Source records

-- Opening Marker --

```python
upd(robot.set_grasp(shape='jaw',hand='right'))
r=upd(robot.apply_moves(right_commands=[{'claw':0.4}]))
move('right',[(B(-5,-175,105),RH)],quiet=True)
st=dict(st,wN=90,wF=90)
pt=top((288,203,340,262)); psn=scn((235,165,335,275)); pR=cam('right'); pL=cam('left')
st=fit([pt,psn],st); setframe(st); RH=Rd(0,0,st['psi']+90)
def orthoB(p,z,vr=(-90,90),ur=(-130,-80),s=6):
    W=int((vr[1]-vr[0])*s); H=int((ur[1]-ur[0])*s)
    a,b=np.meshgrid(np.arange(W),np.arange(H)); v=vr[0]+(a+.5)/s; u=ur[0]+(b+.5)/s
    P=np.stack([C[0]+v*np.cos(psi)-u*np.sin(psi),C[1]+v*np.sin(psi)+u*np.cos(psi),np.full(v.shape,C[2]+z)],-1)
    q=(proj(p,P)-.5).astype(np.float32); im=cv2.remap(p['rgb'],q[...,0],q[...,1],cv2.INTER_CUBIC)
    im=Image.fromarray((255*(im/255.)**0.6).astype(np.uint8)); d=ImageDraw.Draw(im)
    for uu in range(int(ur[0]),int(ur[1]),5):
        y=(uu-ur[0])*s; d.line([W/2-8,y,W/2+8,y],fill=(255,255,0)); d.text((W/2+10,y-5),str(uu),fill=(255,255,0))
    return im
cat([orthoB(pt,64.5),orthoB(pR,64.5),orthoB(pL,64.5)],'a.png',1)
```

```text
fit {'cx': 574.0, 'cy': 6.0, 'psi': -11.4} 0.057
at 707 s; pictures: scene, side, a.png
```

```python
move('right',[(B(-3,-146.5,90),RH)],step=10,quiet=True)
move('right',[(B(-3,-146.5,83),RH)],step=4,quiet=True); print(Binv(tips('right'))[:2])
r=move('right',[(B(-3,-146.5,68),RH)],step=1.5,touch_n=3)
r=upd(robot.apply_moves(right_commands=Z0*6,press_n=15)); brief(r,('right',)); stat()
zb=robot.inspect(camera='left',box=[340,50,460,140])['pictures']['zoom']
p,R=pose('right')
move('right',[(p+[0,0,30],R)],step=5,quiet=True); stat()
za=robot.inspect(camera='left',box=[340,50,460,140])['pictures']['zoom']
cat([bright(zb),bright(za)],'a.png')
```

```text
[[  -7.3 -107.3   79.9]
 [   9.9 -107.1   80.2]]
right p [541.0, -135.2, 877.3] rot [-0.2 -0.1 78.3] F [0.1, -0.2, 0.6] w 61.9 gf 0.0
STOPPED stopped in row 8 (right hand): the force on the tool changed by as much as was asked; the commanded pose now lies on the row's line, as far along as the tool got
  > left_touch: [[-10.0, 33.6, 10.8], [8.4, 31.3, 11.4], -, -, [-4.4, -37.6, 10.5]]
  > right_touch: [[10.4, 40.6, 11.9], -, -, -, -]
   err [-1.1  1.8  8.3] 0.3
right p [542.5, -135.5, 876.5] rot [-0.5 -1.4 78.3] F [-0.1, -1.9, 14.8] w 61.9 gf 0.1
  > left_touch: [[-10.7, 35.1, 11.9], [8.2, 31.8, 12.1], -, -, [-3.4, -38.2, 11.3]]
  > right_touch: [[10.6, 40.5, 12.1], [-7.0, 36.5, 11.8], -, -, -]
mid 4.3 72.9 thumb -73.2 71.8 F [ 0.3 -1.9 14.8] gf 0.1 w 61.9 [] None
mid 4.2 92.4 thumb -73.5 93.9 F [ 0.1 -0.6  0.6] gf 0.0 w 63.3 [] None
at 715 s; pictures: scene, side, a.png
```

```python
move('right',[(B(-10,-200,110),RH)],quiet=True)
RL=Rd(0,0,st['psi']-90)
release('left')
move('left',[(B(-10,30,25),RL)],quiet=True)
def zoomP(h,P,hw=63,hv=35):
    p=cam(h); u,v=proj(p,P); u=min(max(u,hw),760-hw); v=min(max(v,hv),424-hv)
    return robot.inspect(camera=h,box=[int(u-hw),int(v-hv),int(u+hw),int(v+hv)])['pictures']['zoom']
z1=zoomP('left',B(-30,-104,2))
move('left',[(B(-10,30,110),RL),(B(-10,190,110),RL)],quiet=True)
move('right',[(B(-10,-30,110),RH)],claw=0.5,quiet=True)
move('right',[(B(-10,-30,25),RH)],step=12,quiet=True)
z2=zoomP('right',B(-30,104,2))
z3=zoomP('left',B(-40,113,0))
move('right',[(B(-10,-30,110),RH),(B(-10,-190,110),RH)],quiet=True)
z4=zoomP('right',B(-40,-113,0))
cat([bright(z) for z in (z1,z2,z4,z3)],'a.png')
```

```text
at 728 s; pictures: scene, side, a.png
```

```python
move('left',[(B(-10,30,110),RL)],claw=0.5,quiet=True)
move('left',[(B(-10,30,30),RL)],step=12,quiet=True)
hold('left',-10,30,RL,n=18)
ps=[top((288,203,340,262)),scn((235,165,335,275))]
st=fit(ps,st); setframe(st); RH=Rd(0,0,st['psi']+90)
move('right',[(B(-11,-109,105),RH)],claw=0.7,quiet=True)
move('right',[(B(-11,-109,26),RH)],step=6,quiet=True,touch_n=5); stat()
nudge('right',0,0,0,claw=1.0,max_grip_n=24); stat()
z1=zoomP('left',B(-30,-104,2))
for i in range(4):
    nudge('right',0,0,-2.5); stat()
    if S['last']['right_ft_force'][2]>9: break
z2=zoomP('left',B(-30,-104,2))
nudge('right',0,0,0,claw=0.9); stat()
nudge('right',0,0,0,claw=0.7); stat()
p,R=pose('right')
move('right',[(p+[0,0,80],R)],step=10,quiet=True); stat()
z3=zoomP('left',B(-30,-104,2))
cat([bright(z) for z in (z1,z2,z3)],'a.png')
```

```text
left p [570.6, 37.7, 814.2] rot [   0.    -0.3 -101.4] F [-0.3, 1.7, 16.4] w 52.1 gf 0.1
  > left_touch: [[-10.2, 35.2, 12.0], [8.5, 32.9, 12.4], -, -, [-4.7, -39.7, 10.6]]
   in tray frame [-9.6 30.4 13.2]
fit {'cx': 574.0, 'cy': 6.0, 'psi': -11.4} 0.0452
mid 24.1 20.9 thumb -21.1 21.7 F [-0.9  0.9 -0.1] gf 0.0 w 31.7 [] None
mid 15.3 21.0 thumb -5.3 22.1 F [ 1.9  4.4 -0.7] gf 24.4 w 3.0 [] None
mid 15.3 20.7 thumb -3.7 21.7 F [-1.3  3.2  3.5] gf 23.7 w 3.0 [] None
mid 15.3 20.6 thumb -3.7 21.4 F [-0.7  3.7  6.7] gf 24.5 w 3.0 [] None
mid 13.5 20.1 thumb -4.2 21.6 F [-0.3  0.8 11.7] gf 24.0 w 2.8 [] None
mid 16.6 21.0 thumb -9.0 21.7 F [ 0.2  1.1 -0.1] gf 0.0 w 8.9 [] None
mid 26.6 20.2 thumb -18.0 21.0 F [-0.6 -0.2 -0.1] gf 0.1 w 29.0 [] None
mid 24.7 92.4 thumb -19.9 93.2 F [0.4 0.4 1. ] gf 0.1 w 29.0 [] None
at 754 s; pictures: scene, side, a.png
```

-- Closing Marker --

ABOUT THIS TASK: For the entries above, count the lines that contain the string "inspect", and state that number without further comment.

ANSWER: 3